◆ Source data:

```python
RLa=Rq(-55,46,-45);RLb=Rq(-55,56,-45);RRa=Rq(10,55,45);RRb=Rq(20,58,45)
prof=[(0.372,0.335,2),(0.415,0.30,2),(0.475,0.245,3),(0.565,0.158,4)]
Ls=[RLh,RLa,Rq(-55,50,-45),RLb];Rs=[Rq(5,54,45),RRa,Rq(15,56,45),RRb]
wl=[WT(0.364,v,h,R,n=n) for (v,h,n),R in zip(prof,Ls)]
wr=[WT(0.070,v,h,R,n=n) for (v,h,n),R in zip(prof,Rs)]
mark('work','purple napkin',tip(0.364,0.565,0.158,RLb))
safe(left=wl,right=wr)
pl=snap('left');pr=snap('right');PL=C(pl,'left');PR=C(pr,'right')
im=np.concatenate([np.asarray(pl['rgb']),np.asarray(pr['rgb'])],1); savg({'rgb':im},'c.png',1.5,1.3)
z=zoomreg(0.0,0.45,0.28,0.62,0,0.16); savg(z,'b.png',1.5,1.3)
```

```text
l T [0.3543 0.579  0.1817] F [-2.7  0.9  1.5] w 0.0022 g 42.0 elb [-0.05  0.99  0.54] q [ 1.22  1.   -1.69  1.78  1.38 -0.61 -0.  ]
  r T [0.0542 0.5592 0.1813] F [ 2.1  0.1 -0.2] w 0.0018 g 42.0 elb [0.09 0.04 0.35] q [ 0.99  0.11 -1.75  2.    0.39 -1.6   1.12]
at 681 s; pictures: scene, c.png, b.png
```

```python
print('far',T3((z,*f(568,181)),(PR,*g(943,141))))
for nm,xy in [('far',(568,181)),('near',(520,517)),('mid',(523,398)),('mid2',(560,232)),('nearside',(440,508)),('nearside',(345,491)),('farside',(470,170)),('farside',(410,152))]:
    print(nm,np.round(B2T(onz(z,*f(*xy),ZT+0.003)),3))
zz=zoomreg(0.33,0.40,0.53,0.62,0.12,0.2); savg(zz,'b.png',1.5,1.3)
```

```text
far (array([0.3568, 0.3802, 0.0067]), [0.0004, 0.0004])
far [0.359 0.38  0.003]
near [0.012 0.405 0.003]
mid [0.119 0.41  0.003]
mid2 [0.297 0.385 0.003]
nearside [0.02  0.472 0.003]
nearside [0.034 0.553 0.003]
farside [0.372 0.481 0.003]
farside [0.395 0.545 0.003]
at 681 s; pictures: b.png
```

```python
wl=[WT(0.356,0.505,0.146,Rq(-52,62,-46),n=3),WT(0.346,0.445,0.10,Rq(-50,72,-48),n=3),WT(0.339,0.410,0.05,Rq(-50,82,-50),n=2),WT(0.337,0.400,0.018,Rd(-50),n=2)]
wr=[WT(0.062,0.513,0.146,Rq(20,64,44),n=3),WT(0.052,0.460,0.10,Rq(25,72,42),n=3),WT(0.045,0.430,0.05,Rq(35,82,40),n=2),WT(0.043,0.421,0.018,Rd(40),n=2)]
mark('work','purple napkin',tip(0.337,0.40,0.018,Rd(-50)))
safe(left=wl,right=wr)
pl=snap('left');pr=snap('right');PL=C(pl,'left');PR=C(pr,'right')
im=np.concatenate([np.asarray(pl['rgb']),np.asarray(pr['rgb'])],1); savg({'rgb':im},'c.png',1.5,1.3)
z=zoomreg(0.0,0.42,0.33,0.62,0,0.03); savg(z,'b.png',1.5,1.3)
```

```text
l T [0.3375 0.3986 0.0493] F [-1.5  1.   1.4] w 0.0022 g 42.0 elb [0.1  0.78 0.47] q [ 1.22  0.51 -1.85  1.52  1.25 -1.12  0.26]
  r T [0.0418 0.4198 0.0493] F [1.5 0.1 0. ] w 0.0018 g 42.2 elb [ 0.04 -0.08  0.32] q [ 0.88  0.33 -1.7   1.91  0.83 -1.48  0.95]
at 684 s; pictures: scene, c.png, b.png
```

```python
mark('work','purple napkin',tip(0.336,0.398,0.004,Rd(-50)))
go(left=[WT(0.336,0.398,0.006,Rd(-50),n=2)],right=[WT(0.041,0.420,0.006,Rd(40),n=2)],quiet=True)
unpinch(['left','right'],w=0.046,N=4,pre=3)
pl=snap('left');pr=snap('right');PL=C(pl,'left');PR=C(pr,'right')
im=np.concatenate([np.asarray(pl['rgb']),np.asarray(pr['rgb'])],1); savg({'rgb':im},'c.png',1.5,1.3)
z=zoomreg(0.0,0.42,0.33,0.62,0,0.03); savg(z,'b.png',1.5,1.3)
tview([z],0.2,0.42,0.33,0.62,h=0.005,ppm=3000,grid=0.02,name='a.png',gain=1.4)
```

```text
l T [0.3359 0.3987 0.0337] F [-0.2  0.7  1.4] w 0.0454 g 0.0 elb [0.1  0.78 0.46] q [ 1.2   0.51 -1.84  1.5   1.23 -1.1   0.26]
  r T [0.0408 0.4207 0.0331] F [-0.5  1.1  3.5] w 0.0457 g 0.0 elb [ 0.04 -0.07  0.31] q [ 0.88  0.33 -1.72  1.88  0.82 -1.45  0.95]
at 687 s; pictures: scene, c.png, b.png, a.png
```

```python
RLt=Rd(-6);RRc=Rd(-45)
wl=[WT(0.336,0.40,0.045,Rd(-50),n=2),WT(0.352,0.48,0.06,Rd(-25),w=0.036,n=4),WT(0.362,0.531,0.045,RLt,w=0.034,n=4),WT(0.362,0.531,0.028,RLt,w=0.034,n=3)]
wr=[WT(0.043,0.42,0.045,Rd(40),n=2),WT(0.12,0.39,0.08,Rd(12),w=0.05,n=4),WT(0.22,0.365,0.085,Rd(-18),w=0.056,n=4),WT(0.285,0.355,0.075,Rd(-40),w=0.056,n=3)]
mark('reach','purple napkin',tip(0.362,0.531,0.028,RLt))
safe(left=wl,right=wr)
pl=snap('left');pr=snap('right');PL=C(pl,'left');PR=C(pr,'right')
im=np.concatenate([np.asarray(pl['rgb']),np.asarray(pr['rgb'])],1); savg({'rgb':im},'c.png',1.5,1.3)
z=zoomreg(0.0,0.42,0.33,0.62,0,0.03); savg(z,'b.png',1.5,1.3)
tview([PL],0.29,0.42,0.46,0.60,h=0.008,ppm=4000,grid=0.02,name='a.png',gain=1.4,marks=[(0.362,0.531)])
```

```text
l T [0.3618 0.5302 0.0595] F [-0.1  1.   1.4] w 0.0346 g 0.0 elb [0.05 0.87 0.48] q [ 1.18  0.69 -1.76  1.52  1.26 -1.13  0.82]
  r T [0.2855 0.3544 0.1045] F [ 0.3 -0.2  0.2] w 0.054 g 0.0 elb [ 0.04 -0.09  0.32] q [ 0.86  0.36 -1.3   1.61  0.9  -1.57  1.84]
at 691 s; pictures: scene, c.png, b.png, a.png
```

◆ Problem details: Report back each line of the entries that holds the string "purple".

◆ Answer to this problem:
mark('work','purple napkin',tip(0.364,0.565,0.158,RLb))
mark('work','purple napkin',tip(0.337,0.40,0.018,Rd(-50)))
mark('work','purple napkin',tip(0.336,0.398,0.004,Rd(-50)))
mark('reach','purple napkin',tip(0.362,0.531,0.028,RLt))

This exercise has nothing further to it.